Nenhuma dessas frentes deve ser conduzida de forma isolada.
A falta de integração pode comprometer a qualidade das decisões, gerar inconsistências operacionais e aumentar o custo da adaptação.
Mais importante do que definir o “dono” é definir a coordenação
Mais importante do que escolher qual área será a “dona” da Reforma Tributária é estabelecer quem terá a responsabilidade de coordenar os esforços, acompanhar a execução e garantir o alinhamento entre todos os envolvidos.
Essa coordenação deve conectar conhecimento técnico, visão operacional e estratégia de negócios.
A Reforma Tributária exige decisões que envolvem diferentes áreas, diferentes sistemas e diferentes impactos.
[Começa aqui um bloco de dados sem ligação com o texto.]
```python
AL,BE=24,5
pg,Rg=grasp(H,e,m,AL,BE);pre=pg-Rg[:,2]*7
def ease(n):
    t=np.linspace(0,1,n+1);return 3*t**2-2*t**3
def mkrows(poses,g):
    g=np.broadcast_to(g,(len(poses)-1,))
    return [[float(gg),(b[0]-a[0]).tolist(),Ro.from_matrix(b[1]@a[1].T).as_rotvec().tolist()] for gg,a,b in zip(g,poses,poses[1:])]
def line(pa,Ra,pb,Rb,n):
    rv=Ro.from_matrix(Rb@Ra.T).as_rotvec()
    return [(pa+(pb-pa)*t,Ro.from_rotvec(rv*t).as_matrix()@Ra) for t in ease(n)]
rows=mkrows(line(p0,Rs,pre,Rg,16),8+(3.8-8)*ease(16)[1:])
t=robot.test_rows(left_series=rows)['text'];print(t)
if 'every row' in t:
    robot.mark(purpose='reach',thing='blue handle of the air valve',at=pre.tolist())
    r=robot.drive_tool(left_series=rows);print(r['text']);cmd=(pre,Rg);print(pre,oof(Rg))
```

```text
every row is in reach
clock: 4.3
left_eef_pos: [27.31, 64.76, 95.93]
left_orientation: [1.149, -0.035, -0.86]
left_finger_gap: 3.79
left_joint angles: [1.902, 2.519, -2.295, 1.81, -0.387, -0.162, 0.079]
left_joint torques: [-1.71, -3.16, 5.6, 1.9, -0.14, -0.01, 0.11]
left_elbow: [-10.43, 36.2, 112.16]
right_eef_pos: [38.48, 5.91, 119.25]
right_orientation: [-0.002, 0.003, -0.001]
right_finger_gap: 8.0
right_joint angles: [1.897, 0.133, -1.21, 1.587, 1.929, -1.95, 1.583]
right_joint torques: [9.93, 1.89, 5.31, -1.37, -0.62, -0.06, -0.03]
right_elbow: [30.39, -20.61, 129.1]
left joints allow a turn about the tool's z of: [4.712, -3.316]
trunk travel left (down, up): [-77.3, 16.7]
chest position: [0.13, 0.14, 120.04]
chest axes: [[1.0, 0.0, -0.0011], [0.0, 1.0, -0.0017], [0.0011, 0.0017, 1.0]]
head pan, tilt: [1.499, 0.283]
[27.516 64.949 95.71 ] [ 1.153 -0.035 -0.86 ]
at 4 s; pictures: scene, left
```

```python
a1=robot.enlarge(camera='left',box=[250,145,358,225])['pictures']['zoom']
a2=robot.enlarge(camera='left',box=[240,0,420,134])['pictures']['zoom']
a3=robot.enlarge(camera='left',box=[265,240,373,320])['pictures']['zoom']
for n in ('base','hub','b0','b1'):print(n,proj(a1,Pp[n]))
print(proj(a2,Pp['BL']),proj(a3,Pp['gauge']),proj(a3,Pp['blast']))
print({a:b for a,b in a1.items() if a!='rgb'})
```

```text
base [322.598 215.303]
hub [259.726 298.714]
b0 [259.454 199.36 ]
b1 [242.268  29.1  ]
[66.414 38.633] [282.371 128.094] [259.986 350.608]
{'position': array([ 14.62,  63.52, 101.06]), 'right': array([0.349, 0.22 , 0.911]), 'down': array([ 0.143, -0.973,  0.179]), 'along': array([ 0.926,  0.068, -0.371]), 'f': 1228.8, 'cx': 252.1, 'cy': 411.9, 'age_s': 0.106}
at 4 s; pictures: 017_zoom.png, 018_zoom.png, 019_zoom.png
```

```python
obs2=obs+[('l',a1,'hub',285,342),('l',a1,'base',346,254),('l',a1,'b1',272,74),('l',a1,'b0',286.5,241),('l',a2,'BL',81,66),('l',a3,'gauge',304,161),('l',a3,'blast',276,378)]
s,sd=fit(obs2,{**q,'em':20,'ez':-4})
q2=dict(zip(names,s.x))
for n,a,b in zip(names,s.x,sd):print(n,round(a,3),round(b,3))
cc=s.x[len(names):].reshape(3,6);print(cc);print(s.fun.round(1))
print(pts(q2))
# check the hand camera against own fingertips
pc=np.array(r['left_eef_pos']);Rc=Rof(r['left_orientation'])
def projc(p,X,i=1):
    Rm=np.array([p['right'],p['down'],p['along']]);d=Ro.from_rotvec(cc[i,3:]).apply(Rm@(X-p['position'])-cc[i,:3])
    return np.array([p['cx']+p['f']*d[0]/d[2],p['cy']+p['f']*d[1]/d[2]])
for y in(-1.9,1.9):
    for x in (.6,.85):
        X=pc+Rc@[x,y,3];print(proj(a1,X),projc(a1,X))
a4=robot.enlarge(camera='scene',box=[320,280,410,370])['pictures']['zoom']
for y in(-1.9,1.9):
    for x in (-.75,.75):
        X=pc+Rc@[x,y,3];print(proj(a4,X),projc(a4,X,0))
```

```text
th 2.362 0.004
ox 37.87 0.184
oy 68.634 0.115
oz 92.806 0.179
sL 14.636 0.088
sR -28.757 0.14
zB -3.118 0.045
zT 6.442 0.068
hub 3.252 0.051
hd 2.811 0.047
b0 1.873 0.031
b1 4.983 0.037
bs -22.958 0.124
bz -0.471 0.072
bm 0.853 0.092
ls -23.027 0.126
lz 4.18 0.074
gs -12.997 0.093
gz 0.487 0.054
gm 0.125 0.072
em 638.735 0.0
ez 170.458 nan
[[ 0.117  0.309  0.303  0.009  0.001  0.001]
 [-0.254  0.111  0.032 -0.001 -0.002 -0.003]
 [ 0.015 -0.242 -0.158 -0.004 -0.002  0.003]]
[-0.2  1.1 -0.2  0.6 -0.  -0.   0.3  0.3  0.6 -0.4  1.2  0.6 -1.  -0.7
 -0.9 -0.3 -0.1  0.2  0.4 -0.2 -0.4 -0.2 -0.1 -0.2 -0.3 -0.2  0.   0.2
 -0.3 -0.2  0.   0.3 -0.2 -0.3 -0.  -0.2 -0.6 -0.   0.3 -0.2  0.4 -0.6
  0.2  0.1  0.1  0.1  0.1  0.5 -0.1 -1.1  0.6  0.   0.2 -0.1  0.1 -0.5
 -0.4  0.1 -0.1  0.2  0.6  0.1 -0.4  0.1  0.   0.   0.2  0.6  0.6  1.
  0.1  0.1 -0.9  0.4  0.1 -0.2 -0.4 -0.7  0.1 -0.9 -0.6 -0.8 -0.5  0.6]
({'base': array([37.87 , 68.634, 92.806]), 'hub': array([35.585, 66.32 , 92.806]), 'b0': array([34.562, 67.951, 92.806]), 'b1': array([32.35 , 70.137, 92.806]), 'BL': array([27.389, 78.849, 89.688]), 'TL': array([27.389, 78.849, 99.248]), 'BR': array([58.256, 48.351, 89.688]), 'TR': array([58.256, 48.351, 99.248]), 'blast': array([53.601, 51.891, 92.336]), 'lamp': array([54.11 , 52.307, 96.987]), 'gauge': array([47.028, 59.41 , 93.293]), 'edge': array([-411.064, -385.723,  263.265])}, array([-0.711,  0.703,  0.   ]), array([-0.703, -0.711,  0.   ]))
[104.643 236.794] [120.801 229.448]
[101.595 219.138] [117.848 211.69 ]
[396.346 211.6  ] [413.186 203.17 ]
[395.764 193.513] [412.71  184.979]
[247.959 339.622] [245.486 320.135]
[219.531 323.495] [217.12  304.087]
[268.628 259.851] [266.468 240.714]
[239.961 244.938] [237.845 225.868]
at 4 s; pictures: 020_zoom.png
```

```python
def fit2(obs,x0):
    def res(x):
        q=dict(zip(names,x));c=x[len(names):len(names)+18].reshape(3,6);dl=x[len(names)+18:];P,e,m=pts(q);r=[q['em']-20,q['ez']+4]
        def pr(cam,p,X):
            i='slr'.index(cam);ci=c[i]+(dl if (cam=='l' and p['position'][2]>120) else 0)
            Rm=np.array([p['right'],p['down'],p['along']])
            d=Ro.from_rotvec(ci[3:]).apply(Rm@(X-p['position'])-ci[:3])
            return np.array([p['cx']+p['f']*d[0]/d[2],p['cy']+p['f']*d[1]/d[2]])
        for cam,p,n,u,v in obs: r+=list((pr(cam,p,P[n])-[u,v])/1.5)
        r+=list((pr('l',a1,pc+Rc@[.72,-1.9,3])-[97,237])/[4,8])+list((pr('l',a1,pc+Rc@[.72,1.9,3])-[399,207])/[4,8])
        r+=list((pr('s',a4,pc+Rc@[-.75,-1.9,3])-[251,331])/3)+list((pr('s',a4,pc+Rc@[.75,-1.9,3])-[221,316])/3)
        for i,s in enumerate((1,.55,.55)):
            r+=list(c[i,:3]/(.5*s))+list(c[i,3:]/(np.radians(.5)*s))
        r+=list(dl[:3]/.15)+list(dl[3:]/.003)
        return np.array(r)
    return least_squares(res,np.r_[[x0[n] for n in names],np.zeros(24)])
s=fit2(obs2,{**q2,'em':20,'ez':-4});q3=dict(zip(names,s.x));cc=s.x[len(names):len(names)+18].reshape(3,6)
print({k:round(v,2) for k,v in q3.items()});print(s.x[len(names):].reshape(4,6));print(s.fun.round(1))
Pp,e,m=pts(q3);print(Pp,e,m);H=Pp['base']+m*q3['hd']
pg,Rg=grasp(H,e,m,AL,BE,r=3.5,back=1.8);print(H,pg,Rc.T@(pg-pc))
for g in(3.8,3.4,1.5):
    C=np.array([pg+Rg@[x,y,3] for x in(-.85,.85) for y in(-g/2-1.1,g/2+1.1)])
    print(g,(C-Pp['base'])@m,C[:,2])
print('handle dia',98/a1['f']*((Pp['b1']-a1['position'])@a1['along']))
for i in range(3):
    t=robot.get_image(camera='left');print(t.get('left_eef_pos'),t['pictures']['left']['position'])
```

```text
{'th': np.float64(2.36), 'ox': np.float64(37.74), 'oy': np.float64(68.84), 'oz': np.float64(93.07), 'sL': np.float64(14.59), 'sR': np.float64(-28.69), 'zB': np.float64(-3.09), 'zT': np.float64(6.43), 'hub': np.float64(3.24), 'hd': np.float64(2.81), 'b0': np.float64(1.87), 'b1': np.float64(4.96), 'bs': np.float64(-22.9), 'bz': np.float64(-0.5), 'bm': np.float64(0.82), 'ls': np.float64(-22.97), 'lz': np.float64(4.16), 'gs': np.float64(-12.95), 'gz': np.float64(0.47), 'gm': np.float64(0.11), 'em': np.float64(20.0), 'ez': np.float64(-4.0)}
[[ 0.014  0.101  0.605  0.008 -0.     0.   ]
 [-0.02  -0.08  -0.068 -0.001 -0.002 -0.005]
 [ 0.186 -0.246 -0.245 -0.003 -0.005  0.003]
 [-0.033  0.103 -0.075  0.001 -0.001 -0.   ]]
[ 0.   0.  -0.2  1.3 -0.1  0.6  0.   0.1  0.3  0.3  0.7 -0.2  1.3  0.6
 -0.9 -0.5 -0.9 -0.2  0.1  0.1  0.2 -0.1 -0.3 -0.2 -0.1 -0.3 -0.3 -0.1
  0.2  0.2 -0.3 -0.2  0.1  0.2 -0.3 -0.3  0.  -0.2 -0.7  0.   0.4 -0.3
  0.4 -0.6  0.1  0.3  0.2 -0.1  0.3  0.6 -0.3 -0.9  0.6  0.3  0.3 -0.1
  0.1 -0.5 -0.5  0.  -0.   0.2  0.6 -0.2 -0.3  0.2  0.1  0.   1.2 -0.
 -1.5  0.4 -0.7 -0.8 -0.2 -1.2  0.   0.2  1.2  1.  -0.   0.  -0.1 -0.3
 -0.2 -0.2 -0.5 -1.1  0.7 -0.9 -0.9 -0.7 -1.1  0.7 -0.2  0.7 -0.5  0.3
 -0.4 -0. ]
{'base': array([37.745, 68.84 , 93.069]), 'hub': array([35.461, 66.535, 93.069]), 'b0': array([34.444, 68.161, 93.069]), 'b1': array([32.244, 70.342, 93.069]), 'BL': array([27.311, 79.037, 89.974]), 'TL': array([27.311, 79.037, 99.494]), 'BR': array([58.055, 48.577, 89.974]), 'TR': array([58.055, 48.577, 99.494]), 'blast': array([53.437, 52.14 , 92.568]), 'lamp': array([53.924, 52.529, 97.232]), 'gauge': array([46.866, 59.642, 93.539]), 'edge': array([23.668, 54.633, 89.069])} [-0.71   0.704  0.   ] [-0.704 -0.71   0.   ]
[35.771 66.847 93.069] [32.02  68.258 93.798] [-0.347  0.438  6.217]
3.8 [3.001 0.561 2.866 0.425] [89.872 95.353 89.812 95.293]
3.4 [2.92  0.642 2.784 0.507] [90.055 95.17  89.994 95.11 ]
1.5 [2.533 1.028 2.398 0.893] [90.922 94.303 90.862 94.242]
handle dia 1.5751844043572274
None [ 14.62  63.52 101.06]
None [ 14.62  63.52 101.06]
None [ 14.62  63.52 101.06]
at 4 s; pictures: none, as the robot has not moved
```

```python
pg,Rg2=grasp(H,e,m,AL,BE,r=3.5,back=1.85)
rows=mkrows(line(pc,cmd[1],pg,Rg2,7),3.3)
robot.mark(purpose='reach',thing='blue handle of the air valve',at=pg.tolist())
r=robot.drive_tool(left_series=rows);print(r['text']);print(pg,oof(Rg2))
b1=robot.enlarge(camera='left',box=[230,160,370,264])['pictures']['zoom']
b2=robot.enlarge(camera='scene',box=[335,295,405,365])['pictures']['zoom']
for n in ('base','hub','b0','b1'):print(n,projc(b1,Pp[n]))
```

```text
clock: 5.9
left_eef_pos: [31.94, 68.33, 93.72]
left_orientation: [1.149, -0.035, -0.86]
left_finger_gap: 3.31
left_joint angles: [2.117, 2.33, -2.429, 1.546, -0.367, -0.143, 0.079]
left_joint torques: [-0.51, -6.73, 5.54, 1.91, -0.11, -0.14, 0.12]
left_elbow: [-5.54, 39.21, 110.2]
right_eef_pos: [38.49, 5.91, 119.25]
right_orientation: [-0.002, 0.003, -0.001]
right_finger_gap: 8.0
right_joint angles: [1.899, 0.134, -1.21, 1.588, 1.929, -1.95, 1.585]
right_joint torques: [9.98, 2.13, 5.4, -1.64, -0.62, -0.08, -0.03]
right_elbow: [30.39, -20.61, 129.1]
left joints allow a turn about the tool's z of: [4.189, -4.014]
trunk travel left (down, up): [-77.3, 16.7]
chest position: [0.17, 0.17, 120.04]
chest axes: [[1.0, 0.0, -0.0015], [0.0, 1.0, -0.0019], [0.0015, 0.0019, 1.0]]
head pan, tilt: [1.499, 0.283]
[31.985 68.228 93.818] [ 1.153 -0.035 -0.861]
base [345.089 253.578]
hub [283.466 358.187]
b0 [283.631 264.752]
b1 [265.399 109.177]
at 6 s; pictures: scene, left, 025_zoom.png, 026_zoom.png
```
Por isso, sua implementação precisa ser tratada como um projeto corporativo, e não apenas como uma demanda fiscal.
Reforma Tributária também é governança corporativa
A ausência de uma liderança clara pode transformar um desafio administrável em uma sucessão de problemas operacionais.
Empresas que estruturarem uma governança adequada terão melhores condições de antecipar riscos, organizar prioridades, reduzir retrabalhos e tomar decisões com mais segurança.
A implementação da Reforma Tributária não é apenas uma questão técnica. É, acima de tudo, uma questão de governança corporativa.
E as empresas que compreenderem isso mais cedo estarão mais preparadas para atravessar a transição com eficiência, controle e vantagem competitiva.